Ada SIM Gratis Untuk Warga Kelahiran 1 Juli, Begini Caranya

Polisi berikan SIM gratis untuk warga kelahiran 1 Juli sebagai perayaan hari ulang tahun Bhayangkara

Ada SIM Gratis Untuk Warga Kelahiran 1 Juli, Begini Caranya
Photo: NTMC Polri

TRENOTO – Merayakan ulang tahun Bhayangkara ke 76 tahun, Direktur Lalu Lintas Kepolisian Daerah Nusa Tenggara Barat Kombes Pol Djoni Widodo menegaskan pihaknya akan memberikan surat izin mengemudi (SIM) secara gratis bagi warga yang lahir pada 1 Juli.

"Kami mensyaratkan pembuatan SIM gratis untuk warga yang lahir tanggal 1 Juli karena bertepatan dengan peringatan HUT (Hari Ulang Tahun) Bhayangkara," kata Djoni dilansir Antara (17/6/2022).

Selain tanggal lahir, Djoni mengatakan terdapat syarat lain yang harus dipenuhi pemohon saat melakukan pembuatan SIM gratis, yakni usia minimal 17 tahun. Meski demikian, tak semua warga bisa melakukan pembuatan SIM gratis karena pihak kepolisian hanya menyiapkan 76 kuota sesuai dengan umur perayaan ulang tahun di 2022.

Photo : NTMC Polri

"Karena peringatan HUT Bhayangkara ini yang ke 76, maka kita akan memberikan SIM gratis untuk 76 warga NTB," tegasnya.

Bagi warga yang ingin melakukan pembuatan SIM secara gratis bisa datang langsung ke kantor polres dengan menunjukkan data diri berupa kartu tanda penduduk (KTP) dan akta kelahiran.

Selain pembuatan SIM gratis, perayaan HUT Bhayangkara Ke-76 juga dirayakan dengan memberikan helm gratis kepada warga yang taat berlalu lintas. Pemberian helm akan dilakukan di setiap kegiatan pengamanan arus lalu lintas di seluruh kabupaten/kota.

Photo : Trenoto

Cara Pembuatan SIM

  1. Datang ke Satpas terdekat.

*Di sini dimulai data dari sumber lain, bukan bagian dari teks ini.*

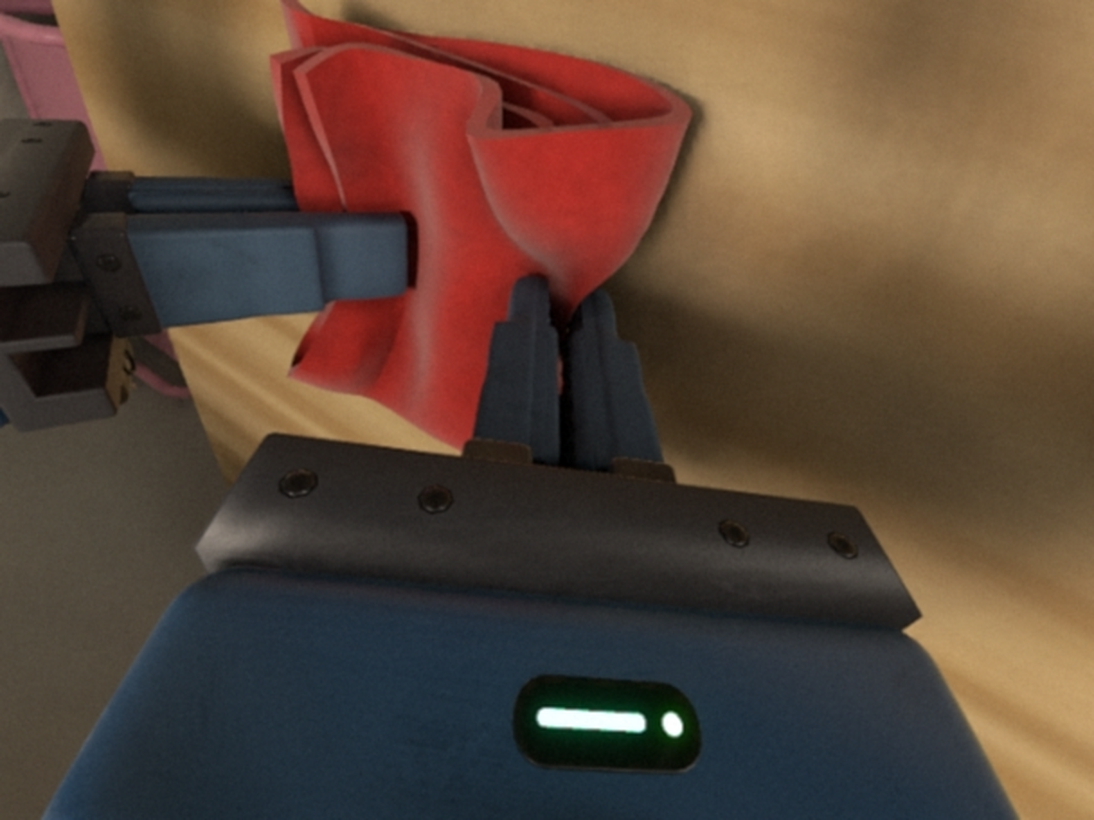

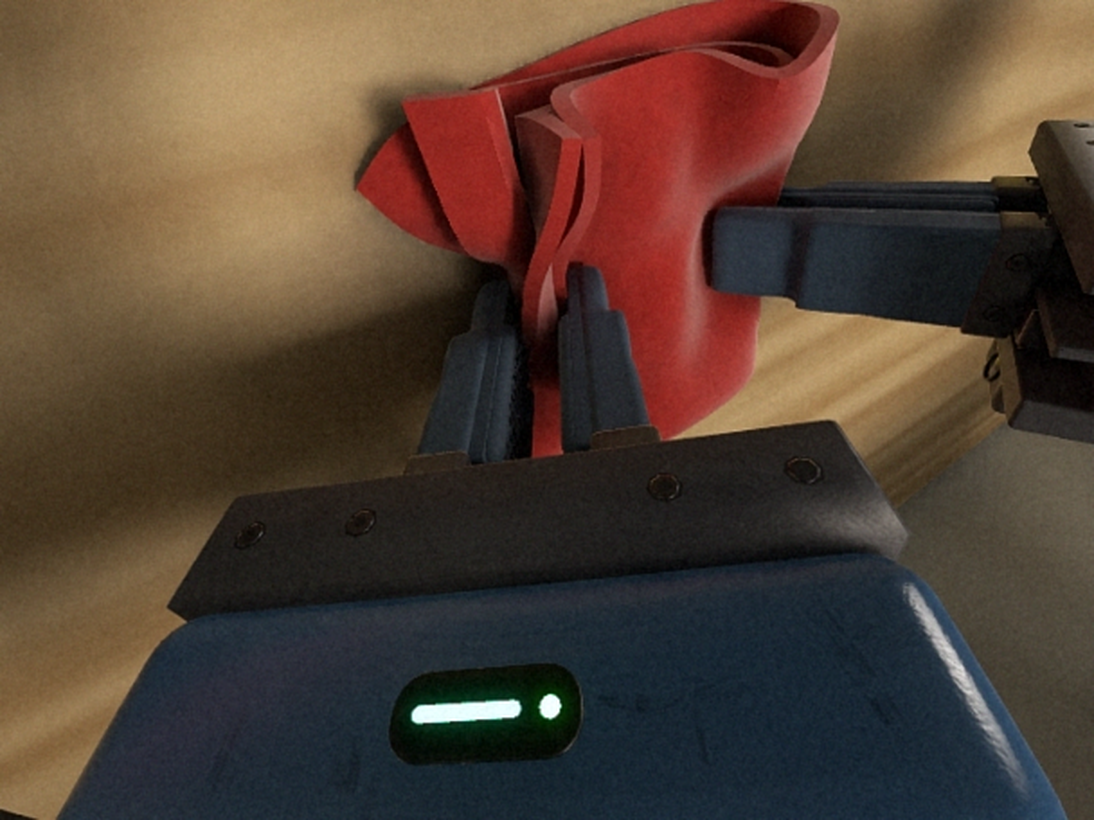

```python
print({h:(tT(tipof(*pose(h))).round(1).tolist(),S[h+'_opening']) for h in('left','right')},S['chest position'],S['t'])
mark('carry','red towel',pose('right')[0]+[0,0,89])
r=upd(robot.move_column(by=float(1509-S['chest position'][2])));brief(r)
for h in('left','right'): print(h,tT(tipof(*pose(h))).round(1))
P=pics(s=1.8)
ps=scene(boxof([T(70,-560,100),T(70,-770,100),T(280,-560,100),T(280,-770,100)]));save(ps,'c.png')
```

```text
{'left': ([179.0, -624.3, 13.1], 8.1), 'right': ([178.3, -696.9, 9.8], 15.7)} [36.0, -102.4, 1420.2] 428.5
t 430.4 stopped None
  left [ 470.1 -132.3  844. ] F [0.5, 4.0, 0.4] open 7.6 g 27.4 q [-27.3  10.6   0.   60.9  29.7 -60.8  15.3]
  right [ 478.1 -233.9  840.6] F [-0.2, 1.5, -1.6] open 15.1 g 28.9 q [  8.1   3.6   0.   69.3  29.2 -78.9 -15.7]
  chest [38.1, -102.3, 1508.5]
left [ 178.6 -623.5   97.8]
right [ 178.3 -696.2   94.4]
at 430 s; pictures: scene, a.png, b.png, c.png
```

Jangan lupa untuk membawa semua persyaratan seperti KTP asli dan fotokopi.
  2. Ambil atau beli formular pembuatan SIM.
  3. Meski tidak diwajibkan, sebaiknya bayar premi asuransi sebesar Rp30.000
  4. Isi formular permohonan dengan benar dan lengkap kemudian serahkan kembali pada petugas di loket yang tersedia.
  5. Tunggu nama dipanggil oleh petugas. Setelah dipanggil, pemohon akan diminta untuk melakukan ujian teori dan praktek.
  6. Pada ujian teori, pemohon akan diminta menjawab beberapa pertanyaan seputar rambu lalu lintas, marka jalan dan peraturan berkendara. Bila tidak lulus maka pemohon akan diberi kesempatan mengulang setelah waktu tujuh hari, 14 hari dan 30 hari.
  7. Pada ujian praktik, pemohon akan diminta mengendari kendaraan bermotor di lapangan terbuka milik Satpas SIM. Ujian praktik ini disesuaikan dengan jenis SIM yang akan dibuat.
  8. Bila lulus maka pemohon akan diminta menunggu kembali untuk foto dan pengambilan sidik jari.
  9. Bila sudah selesai maka pemohon tinggal menunggu untuk SIM selesai dicetak.